The Duke of Milan also shows a strong debt to Shakespeare's Othello, for its general plot of a man betrayed by unreasoning jealousy into suspecting his innocent wife and so destroying himself. (Othello was first printed in 1622.) The concluding plot device of the corpse's poisoned kiss derives from two earlier plays, The Revenger's Tragedy (1606) and The Second Maiden's Tragedy (1611), both probably the work of Thomas Middleton.

==Synopsis==
Ludovico Sforza, Duke of Venice, is a forceful and formidable ruler, whose "whole life hath been / But one continu'd pilgrimage through dangers, / Affrights, and horrors...." He has one controlling passion—his overwhelming, uxorious obsession with his wife Marcelia. He treats her with little less than idolatry; and she is affected by his extravagant praises. As one Milanese courtier observes,

...when beauty is
Stamp'd on great women, great in birth, and fortune,
And blown by flatterers greater than it is,
'Tis seldom unaccompanied with pride;
Nor is she that way free.

The duke's mother Isabella and his sister Mariana are especially resentful of Marcelia's dominance at the court; but they have small recourse to remedy their unhappiness.

Sforza receives unwelcome news: the French troops of Francis I have been defeated at the Battle of Pavia by the Spanish armies of Charles V. Since Sforza is an ally of the French, his position is now critical. His friend the Marquis of Pescara comes to counsel him; Pescara recommends that Sforza go directly to the Emperor and make his submission, rather than wait for Spanish troops to show up on his border. Sforza takes his friend's advice. Just before he hurries away, however, he gives a special instruction to his favourite and brother-in-law Francisco; if he, Sforza, does not return alive from the Emperor's camp, Francisco must kill Marcelia. Sforza cannot stand the thought of her ever marrying another man.

Sforza goes to confront the Emperor; he behaves with dignity and sincerity, explaining that he maintained his allegiance to the French king out of loyalty for Francis's past support. In honour, he could do nothing else. Charles admires Sforza's forthright manner, and confirms Sforza as Duke of Milan; even Charles's mercenaries are impressed with the Duke...and with the payment he makes to them. Sforza quickly returns to Milan and Marcelia.
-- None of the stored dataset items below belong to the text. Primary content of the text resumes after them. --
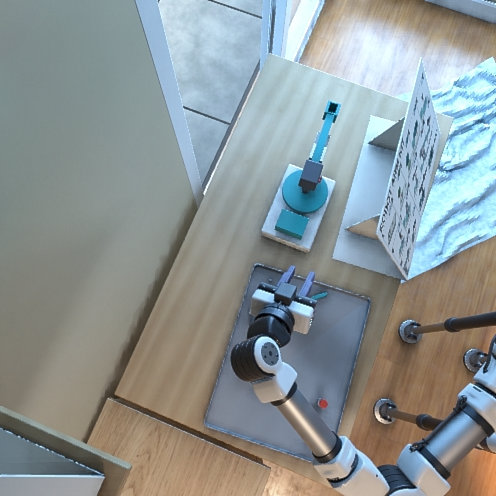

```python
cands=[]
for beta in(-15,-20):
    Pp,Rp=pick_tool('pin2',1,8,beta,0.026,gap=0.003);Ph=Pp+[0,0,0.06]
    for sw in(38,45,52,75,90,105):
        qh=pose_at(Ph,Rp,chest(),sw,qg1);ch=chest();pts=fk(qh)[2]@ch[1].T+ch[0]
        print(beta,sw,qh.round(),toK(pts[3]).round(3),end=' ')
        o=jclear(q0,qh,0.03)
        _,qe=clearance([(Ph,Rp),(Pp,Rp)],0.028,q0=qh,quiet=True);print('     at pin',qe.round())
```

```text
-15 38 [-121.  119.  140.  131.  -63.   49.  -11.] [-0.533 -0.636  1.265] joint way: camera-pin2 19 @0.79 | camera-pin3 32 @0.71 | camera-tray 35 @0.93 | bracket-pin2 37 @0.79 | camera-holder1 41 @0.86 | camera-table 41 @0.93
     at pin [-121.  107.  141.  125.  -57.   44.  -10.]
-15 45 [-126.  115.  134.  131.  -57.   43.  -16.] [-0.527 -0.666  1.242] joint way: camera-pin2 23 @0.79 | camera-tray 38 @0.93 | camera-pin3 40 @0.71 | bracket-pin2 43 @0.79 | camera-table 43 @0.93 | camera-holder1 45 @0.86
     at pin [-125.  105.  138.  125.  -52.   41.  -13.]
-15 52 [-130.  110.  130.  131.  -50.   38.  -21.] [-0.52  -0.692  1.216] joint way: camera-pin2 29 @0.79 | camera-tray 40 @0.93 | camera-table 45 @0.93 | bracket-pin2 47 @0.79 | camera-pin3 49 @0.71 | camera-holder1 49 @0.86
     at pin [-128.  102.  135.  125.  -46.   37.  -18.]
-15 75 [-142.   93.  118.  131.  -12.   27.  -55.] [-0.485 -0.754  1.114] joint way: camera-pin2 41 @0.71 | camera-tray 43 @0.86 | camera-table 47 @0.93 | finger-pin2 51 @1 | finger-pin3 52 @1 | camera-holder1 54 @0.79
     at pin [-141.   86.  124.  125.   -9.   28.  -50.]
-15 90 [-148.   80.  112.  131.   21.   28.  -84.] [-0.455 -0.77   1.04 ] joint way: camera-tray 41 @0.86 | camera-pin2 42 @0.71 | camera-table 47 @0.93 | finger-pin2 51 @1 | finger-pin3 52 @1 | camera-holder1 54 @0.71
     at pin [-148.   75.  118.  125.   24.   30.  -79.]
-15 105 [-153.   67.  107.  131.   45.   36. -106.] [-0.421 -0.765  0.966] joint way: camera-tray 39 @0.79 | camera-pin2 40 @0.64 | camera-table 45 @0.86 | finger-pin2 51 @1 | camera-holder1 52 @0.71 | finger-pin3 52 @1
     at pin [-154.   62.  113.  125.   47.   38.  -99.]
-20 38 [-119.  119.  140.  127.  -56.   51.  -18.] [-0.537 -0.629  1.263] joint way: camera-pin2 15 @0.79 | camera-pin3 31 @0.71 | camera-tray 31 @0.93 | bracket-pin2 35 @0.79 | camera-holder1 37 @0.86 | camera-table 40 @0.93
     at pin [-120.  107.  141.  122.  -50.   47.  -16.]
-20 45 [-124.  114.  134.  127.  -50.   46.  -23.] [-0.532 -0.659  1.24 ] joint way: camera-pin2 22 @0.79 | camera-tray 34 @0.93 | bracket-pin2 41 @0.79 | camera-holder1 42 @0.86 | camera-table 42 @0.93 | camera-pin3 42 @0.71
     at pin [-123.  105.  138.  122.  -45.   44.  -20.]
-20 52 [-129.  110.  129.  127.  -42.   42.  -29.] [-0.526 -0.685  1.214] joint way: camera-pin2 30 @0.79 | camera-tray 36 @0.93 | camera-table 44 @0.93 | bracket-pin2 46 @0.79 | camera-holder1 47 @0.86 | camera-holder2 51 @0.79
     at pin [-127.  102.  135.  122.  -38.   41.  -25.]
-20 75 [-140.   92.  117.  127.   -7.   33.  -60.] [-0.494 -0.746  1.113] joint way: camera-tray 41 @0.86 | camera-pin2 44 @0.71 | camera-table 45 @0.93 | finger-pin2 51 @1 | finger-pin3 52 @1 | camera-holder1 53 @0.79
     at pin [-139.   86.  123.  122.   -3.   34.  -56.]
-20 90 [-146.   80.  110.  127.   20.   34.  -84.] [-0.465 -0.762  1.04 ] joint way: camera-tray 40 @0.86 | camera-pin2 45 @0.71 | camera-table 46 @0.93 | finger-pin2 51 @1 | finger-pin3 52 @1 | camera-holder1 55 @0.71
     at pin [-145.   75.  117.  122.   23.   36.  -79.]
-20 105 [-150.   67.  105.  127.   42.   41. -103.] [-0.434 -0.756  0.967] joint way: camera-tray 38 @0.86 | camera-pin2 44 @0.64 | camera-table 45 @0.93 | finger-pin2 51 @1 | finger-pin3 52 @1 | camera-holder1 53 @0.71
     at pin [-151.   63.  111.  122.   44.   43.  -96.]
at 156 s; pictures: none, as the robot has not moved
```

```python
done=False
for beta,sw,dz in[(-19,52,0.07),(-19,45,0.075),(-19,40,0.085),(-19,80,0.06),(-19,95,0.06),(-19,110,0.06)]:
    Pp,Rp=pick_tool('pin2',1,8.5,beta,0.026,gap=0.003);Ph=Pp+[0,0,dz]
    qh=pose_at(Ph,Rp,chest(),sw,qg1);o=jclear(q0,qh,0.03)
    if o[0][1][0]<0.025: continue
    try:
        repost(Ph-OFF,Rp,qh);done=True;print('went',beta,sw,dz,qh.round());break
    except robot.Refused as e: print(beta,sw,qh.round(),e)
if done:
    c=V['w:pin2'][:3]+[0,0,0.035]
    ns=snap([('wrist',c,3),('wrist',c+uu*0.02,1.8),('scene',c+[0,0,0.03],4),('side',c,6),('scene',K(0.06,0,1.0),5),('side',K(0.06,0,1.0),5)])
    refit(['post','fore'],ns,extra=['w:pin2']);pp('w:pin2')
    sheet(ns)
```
In his absence, however, Francisco has made sexual advances to Marcelia; when she rebuffs him, he shows her Sforza's written order for her death. Marcelia is deeply offended by this. Francisco palliates Marcelia with an abject apology; when Sforza returns, Marcelia does not inform on the favourite's conduct—but she is notably cool to Sforza, much to his shock and distress. The malicious Mariana and Isabella use this situation to cause dissension, spreading word that Marcelia is unfaithful with Francisco. Sforza rejects the idea; but Francisco, acting on his own motives for revenge, tells the Duke that Marcelia has propositioned him. Enraged, Sforza stabs Marcelia. With her dying breath, Marcelia tells her husband the truth. Francisco flees from the court, confirming his guilt. Sforza is in a "frenzy" of grief at what he has done. To keep the Duke from harming himself or others, the doctors of the court have to convince Sforza that his wife is not yet dead.
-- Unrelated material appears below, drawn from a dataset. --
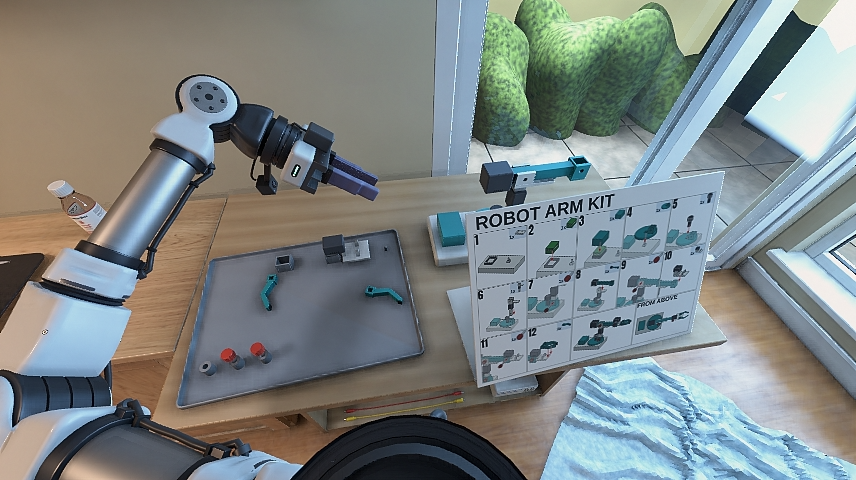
Francisco is shown with his sister Eugenia; their conversation reveals that Sforza had seduced Eugenia three years earlier, but then abandoned her when he met Marcelia. Francisco has been planning revenge for this affront ever since. His final act in this plan is to disguise himself as a travelling medical man—"A Jew by birth, and a physician"—who can cure the Duke's mental distraction. In this disguise, Francisco agrees to maintain the fiction that Marcelia is still alive; he paints her corpse with cosmetics, so cunningly that she appears to live again. Seeing the made-up body, Sforza kisses his late wife—and is poisoned by the toxic cosmetics. Francisco scorns the tortures that await him, and exults as Sforza dies.